Sur le formulaire des protéines, les choix disponibles sont blastp, PSI-BLAST et PHI-BLAST. Choisir PSI-BLAST au lieu de blastp affiche plus de séquences cibles, et permet à l’utilisateur de sélectionner des séquences pour construire le PSSM pour la prochaine itération PSI-BLAST. Ces deux cas utilisent des « ajustements conditionnels de la matrice de score de composition » (4). PHI-BLAST ne prend pas en charge les ajustements de composition, l’option disparaît donc si PHI-BLAST est sélectionné.
Une nouvelle fonctionnalité avancée a été ajoutée : BLAST détecte désormais les séquences d’entrée courtes pour les formes de recherche nucléotides et protéines, et ajuste les paramètres pour améliorer les chances de trouver des correspondances pertinentes.
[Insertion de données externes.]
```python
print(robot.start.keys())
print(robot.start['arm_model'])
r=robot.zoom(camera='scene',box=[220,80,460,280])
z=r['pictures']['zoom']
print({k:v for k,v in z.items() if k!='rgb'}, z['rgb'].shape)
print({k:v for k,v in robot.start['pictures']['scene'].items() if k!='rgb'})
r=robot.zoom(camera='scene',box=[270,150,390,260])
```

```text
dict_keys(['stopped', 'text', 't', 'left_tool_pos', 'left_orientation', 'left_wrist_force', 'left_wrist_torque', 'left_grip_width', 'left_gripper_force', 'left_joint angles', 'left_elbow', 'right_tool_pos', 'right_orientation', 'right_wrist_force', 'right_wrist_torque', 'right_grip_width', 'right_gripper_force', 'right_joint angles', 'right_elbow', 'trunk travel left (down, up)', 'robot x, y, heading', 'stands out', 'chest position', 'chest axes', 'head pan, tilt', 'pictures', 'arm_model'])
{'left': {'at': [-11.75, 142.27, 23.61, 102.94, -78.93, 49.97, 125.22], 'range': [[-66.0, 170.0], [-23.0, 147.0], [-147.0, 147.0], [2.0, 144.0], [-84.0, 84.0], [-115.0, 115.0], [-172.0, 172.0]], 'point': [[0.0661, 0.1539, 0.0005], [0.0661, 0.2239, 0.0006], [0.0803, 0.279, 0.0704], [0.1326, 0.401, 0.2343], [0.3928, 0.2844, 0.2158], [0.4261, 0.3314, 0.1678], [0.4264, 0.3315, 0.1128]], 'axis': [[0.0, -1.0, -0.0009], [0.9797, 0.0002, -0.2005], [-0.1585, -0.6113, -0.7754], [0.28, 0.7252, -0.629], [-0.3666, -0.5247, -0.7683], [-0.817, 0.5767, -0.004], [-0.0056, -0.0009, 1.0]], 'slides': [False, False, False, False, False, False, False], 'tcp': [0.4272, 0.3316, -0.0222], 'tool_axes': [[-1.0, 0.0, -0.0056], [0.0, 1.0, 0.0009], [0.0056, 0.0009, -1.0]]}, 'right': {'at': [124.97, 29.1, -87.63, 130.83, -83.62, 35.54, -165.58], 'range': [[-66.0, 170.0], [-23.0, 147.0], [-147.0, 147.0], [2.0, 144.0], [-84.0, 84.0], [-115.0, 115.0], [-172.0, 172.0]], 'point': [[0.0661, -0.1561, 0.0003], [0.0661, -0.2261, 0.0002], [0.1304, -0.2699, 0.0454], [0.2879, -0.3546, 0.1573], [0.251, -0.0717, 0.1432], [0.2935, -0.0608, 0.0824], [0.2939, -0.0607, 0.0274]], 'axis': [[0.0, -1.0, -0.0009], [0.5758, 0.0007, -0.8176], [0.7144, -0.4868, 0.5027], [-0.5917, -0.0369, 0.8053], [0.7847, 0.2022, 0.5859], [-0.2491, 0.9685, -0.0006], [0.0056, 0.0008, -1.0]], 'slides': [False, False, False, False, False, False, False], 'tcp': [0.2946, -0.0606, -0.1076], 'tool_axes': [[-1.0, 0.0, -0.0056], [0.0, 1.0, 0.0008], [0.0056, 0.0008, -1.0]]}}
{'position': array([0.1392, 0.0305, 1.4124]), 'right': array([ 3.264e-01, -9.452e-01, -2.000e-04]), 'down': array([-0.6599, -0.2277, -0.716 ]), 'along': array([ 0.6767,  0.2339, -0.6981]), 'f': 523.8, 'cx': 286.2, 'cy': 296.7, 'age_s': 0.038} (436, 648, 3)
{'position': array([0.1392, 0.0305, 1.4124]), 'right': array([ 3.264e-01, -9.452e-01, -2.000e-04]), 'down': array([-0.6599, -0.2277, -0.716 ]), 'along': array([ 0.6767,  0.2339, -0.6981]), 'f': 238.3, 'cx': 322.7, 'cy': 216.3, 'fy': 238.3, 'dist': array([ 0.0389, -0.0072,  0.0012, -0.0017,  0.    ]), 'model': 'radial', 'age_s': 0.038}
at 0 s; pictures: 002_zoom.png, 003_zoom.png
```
Pour les séquences courtes (jusqu’à 30 résidus pour les protéines, 50 bases pour les nucléotides), BLAST diminue désormais automatiquement la taille des mots (jusqu’à sept pour les nucléotides, deux pour les protéines), augmente la valeur attendue (jusqu’à 1000) et désactive le filtrage à faible complexité. En outre, les protéines utilisent la matrice de notation PAM30 pour les séquences courtes, comme suggéré par Altschul (5). Cette fonctionnalité peut être désactivée dans la section Paramètres de l’algorithme du formulaire.